Czech's have long memory of the evils of communism

NY Times:

For many Czechs, it is a historical reckoning that is 20 years too late.

Two decades after the Velvet Revolution overthrew Communist rule here in 1989, a group of Czech senators is pressing to ban the Communist Party, the only surviving one in the former Soviet bloc in Europe and, to its many critics, a national embarrassment and aberration.

“The Communists ruined this country and oppressed freedom and yet here they are 20 years later in our Parliament,” said David Cerny, the iconoclastic Czech artist, who in 1991 painted a Soviet tank pink, transforming a memorial to the liberation of Czechoslovakia by the Red Army in 1945 into the equivalent of a large toy. “It is a national disgrace.

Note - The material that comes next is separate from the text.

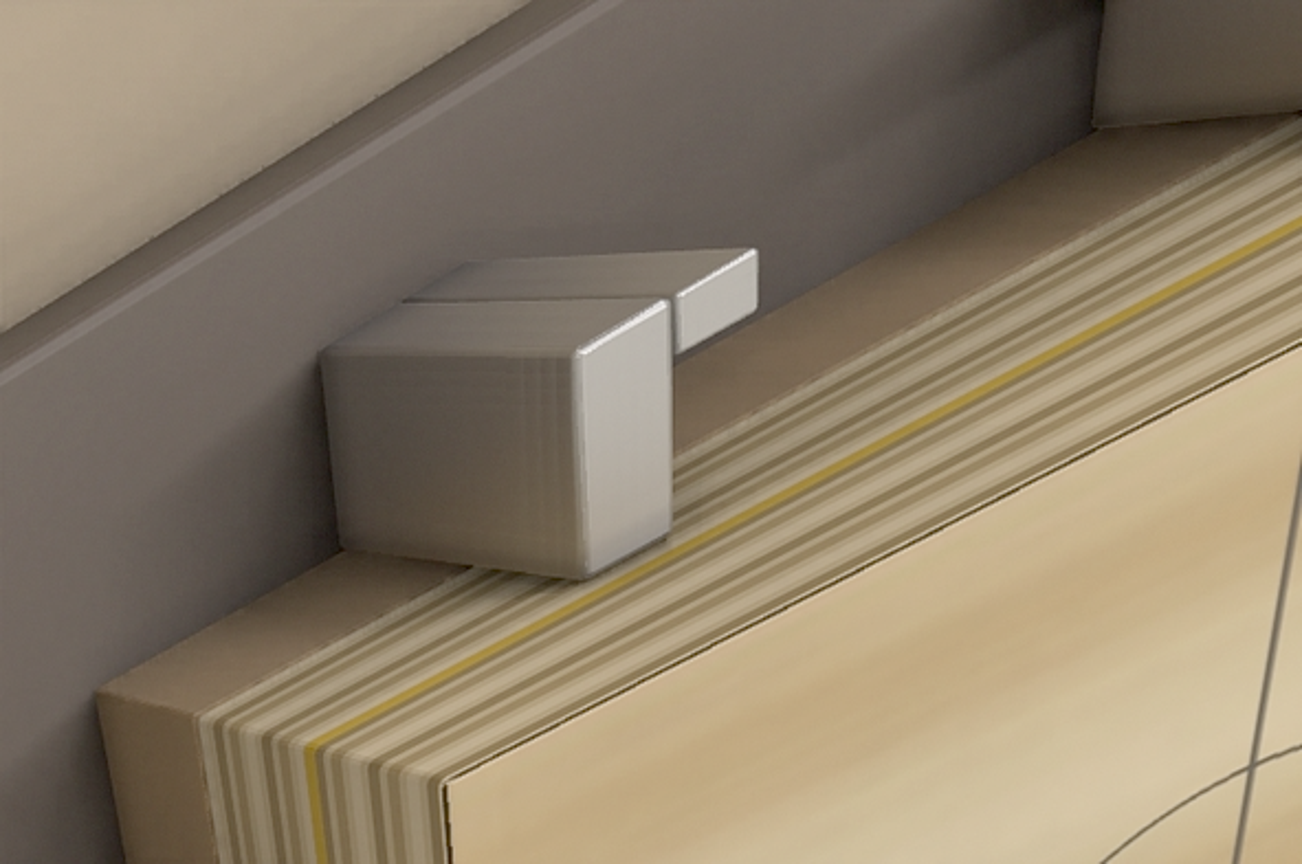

The Communists are endangering the country. The Czechs need to wake up.”

This month senators took the first step, petitioning the government to file a legal complaint with the Supreme Administrative Court, the country’s highest electoral authority, for suspension of the Communist Party’s activities.

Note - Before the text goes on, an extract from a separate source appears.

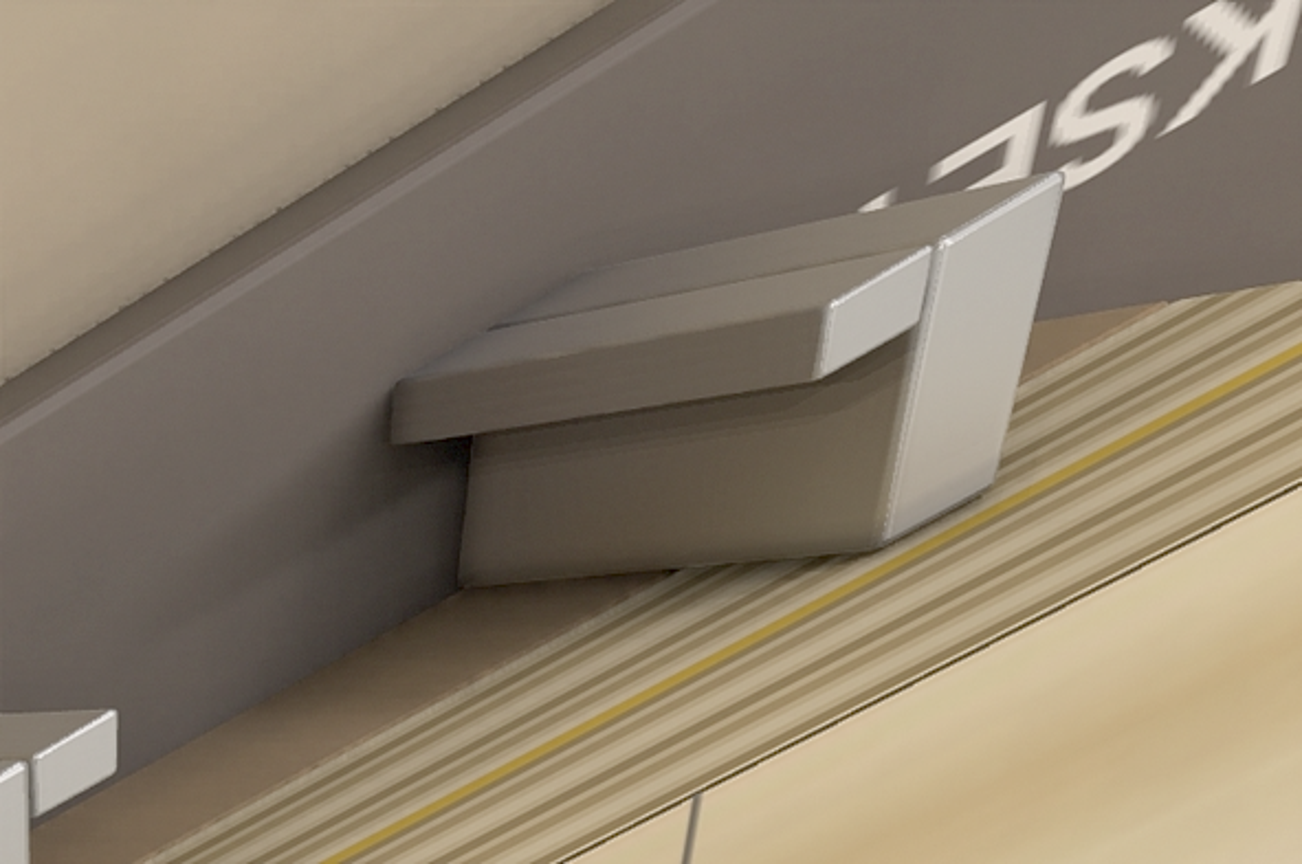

While there is an incongruity here — the anti-Communist campaigners say they are acting to defend democracy while working to ban a party that is still doing well in elections — the senators insist that there is a real danger. They say the Communist Party, the third strongest force in the Czech Parliament, remains loyal to undemocratic revolution. And they are calling for it either to disband or to abandon its Marxist call to arms, which they say flouts the Czech Constitution’s insistence that political parties renounce violence.

Under Czech law, the court has the power to outlaw a party — but only on an initiative from the government or the president. So the senators are pinning their hopes on Prime Minister Jan Fischer, an economist and a former member of the Statistics Office during the Communist era, who has described his nine-year membership in the Communist Party as one of his “biggest mistakes.”

The senator leading the campaign, Jaromir Stetina, 66, may seem an unlikely anti-Communist firebrand: his grandmother was one of the founding members of the Czechoslovak Communist Party. But Mr. Stetina, a former war correspondent, argued that the unreconstructed party was a dangerous relic.

...

While a majority of Czechs have no desire to return to the Communist era, Mr. Dobrovsky, the former dissident, said he hoped that the current attempt to ban the party would expose it for what it is, while helping the country come to terms with history.

“The proposal forces the Communists to react and by doing so they will show their true nature,” he said. “When people listen to the Communists’ arguments, they will realize that the party does not belong in a democratic party system.”


It is unfortunate that people can't come to this conclusion without an outright ban. The Communist command economy required an evil apparatus to stay in power and the apparatus of secret police and suppression of the people is what should be banned forever. For, without that apparatus the Communist could never impose Marxism. Communist intolerance of freedom was its downfall.